Briefs of amici curiae urging reversal were filed for the United States by Solicitor General Fried, Assistant Attorney General Reynolds, Deputy Solicitor General Ayer, Deputy Assistant Attorney General Carvin, Andrew J. Pincus, David K. Flynn, and Dennis J. Dimsey; for the State of Connecticut, et al., by Joseph I. Lieberman, Attorney General of Connecticut, Barney Lapp, Henry S. Cohn, and Carl J. Schuman, Assistant Attorneys General, and by the Attorneys General for their respective States as follows: Robert K. Corbin of Arizona, Charles M. Oberly III of Delaware, Linley E. Pearson of Indiana, William J. Guste, Jr., of Louisiana, Frank J. Kelley of Michigan, Brian McKay of Nevada, and Hal Stratton of New Mexico; for the Catholic League for Religious and Civil Rights by Steven Frederick McDowell; for the Rutherford Institute, et al., by John W. Whitehead, David E. Morris, Alfred J. Lindh, Ira W. Still III, William B. Hollberg, Randall A. Pentiuk, Thomas W. Strahan, John F. Southworth, Jr., and W. Charles Bundren; and for Ronald Sokalski, et al., by Rex E. Lee, Carter G. Phillips, Richard G. Wilkins, Michael J. Woodruff, and Samuel E. Ericsson.
IV. THE SUPREME COURT’S DECISION:

“[W]e have consistently applied the general rule that one who is not a party or has not been treated as a party to a judgment has no right to appeal therefrom… Karcher and Orechio intervened in this lawsuit in their official capacities as presiding officers on behalf of the New Jersey Legislature. They do not appeal the judgment in those capacities. Indeed, they could not, for they no longer hold those offices. The authority to pursue the lawsuit on behalf of the legislature belongs to those who succeeded Karcher and Orechio in office… The current presiding officers have informed us that the New Jersey Legislature is not an appellant in this case…
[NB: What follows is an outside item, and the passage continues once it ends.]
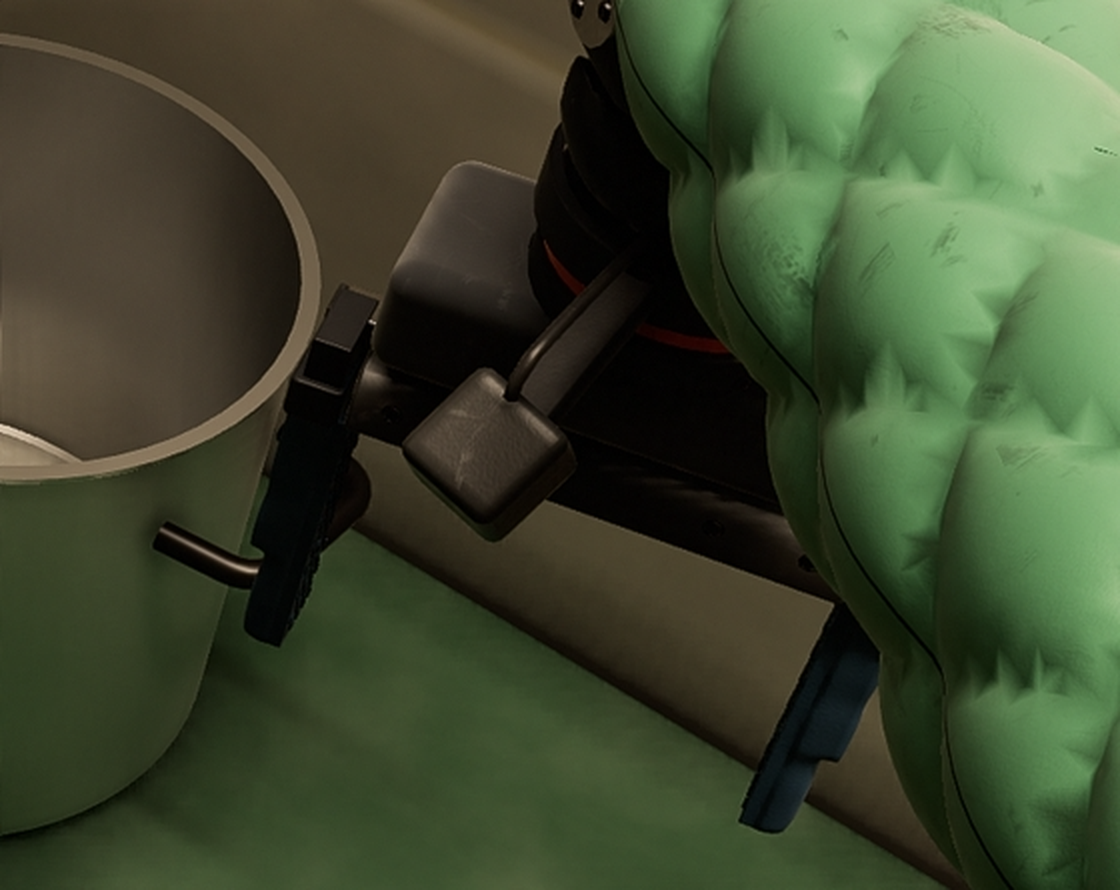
The course of proceedings in this case from the District Court to this Court make it clear that the only party-intervenor in this case was the incumbent New Jersey Legislature. At the District Court hearing on their oral motion to intervene, Karcher and Orechio represented to both the court and their opponents that they were intervening on behalf of the legislature and not as individual legislators…
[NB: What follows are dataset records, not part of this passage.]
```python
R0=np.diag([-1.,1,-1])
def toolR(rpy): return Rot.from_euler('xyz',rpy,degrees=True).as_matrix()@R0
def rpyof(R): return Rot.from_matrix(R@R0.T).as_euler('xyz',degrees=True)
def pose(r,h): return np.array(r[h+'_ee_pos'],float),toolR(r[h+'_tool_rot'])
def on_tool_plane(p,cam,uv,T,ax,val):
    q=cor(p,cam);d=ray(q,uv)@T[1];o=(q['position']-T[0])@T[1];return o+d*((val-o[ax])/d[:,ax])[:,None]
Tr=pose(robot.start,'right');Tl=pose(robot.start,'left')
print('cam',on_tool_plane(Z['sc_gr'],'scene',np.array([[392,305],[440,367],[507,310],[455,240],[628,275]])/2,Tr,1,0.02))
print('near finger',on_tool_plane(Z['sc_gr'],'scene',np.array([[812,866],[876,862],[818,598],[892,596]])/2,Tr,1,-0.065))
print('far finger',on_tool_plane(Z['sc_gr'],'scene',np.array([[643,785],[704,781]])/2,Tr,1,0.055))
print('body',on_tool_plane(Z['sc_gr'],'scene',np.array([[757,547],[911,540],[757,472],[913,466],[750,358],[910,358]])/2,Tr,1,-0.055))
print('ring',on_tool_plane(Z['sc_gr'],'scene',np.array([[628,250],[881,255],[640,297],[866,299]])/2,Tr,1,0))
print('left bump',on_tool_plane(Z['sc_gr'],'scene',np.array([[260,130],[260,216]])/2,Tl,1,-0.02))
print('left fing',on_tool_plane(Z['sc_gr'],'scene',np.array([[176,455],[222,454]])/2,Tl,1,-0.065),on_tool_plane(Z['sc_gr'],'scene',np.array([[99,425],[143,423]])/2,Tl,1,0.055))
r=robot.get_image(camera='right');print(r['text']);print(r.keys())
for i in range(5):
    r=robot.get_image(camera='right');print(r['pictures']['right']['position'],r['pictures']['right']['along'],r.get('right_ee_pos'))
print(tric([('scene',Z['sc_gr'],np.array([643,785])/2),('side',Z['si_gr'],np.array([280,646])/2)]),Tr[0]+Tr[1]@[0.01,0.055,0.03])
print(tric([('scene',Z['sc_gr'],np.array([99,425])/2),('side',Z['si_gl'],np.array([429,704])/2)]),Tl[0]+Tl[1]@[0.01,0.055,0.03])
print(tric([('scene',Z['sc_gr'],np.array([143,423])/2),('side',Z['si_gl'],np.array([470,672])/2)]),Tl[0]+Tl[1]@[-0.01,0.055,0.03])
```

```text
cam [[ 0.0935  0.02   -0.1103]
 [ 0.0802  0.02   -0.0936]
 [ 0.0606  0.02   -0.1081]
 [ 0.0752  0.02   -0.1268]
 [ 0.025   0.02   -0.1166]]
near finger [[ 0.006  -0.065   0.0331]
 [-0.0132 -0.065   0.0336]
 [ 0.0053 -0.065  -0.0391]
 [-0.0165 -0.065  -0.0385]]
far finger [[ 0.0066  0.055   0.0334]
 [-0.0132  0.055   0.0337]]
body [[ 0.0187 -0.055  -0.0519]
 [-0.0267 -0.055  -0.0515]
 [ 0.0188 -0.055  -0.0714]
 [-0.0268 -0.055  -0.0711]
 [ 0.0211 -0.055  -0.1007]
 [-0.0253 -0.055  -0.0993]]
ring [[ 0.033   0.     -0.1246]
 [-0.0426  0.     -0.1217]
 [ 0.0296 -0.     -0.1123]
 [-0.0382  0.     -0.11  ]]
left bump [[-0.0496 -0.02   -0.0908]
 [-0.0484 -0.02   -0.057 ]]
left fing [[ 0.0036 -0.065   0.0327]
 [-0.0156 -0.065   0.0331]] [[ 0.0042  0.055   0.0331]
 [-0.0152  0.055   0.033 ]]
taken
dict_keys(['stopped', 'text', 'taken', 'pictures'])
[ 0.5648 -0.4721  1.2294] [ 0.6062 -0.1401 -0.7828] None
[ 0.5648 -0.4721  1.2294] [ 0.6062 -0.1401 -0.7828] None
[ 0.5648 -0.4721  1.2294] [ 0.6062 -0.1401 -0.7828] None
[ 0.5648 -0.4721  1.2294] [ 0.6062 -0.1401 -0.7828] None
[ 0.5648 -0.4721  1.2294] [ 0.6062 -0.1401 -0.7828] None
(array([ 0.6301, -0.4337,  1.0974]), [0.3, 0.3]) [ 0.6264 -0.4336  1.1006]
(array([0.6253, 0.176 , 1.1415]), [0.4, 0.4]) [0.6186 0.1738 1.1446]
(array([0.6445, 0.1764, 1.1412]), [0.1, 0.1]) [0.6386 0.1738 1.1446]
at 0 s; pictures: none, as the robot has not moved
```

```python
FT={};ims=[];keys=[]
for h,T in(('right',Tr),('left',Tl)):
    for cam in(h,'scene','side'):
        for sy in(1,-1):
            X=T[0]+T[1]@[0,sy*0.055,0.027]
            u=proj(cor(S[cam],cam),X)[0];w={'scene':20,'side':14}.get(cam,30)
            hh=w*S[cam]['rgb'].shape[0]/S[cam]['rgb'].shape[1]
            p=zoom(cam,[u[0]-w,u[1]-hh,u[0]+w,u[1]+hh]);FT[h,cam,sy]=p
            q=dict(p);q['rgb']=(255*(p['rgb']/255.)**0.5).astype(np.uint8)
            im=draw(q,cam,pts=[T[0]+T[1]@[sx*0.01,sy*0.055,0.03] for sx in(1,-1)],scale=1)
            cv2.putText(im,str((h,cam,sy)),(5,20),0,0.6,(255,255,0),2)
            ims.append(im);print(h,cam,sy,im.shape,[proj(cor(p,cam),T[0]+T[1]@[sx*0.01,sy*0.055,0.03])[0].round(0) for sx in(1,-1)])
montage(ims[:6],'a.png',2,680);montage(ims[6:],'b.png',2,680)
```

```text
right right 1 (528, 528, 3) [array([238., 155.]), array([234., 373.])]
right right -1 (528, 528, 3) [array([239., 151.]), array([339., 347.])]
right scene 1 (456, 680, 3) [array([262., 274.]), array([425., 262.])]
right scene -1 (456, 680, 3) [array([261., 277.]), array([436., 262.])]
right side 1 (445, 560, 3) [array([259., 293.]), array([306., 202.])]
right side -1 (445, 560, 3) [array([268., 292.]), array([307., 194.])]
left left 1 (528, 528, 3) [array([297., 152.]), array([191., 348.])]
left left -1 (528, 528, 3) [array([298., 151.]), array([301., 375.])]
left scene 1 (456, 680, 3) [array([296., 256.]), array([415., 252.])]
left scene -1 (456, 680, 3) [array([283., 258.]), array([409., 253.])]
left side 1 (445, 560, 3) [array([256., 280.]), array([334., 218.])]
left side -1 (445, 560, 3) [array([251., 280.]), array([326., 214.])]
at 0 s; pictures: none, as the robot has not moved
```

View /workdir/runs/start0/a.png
In sum, Karcher and Orechio participated in this lawsuit in their official capacities as presiding officers of the New Jersey Legislature, but since they no longer hold those offices, they lack authority to pursue this appeal on behalf of the legislature. Karcher and Orechio as individual legislators and as representatives of the 200th New Jersey Legislature are not ‘parties’ entitled to appeal the Court of Appeals’ judgment under 28 U.S.C. 1254(2)…

Accordingly, we must dismiss their appeal for want of jurisdiction.”

Justice Vote: 8 Pro vs. 0 Con


  • O’Connor, S. Pro (Wrote majority opinion)
  • Rehnquist, W. Pro (Joined majority opinion)
  • Brennan, W. Pro (Joined majority opinion)
  • Marshall, T. Pro (Joined majority opinion)
  • Blackmun, H. Pro (Joined majority opinion)
  • Stevens, J. Pro (Joined majority opinion)
  • Scalia, A. Pro (Joined majority opinion)
  • White, B. Pro (Wrote concurring opinion)
  • Vacant Seat
  • V. A WIN OR LOSS FOR THE ACLU?

    The ACLU as counsel urged dismissal (affirmance); the US Supreme Court dismissed the appeal from the circuit court by an 8-0 vote, giving the ACLU an apparent win.